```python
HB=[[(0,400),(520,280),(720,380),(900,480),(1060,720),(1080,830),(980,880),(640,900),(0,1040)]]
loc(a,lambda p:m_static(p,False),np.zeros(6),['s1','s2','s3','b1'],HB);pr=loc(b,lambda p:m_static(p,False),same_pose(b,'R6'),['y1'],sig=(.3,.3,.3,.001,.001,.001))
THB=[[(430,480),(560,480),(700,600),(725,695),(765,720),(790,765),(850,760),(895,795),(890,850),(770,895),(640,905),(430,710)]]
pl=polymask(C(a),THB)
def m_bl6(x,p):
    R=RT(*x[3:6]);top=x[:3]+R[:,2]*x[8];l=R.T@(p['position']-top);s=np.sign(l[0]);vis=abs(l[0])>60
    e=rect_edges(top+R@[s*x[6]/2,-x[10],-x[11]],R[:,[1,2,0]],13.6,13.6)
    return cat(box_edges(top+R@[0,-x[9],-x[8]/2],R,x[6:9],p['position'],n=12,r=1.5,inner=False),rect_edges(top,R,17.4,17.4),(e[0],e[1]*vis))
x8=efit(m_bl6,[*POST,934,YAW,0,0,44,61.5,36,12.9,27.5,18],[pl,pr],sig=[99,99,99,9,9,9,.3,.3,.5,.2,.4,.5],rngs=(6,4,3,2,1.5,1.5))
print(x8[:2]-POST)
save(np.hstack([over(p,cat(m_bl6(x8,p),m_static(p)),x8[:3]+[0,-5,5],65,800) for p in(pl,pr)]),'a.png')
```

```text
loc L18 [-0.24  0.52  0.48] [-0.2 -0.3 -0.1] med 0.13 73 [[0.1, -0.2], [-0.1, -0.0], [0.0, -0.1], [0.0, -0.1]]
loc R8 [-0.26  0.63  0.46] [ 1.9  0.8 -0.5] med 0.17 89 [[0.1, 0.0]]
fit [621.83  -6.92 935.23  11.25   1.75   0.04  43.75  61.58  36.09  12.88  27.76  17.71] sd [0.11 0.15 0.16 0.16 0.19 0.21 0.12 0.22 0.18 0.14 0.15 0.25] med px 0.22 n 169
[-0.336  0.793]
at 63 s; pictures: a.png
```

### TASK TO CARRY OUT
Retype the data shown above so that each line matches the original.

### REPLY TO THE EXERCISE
```python
HB=[[(0,400),(520,280),(720,380),(900,480),(1060,720),(1080,830),(980,880),(640,900),(0,1040)]]
loc(a,lambda p:m_static(p,False),np.zeros(6),['s1','s2','s3','b1'],HB);pr=loc(b,lambda p:m_static(p,False),same_pose(b,'R6'),['y1'],sig=(.3,.3,.3,.001,.001,.001))
THB=[[(430,480),(560,480),(700,600),(725,695),(765,720),(790,765),(850,760),(895,795),(890,850),(770,895),(640,905),(430,710)]]
pl=polymask(C(a),THB)
def m_bl6(x,p):
    R=RT(*x[3:6]);top=x[:3]+R[:,2]*x[8];l=R.T@(p['position']-top);s=np.sign(l[0]);vis=abs(l[0])>60
    e=rect_edges(top+R@[s*x[6]/2,-x[10],-x[11]],R[:,[1,2,0]],13.6,13.6)
    return cat(box_edges(top+R@[0,-x[9],-x[8]/2],R,x[6:9],p['position'],n=12,r=1.5,inner=False),rect_edges(top,R,17.4,17.4),(e[0],e[1]*vis))
x8=efit(m_bl6,[*POST,934,YAW,0,0,44,61.5,36,12.9,27.5,18],[pl,pr],sig=[99,99,99,9,9,9,.3,.3,.5,.2,.4,.5],rngs=(6,4,3,2,1.5,1.5))
print(x8[:2]-POST)
save(np.hstack([over(p,cat(m_bl6(x8,p),m_static(p)),x8[:3]+[0,-5,5],65,800) for p in(pl,pr)]),'a.png')
```

```text
loc L18 [-0.24  0.52  0.48] [-0.2 -0.3 -0.1] med 0.13 73 [[0.1, -0.2], [-0.1, -0.0], [0.0, -0.1], [0.0, -0.1]]
loc R8 [-0.26  0.63  0.46] [ 1.9  0.8 -0.5] med 0.17 89 [[0.1, 0.0]]
fit [621.83  -6.92 935.23  11.25   1.75   0.04  43.75  61.58  36.09  12.88  27.76  17.71] sd [0.11 0.15 0.16 0.16 0.19 0.21 0.12 0.22 0.18 0.14 0.15 0.25] med px 0.22 n 169
[-0.336  0.793]
at 63 s; pictures: a.png
```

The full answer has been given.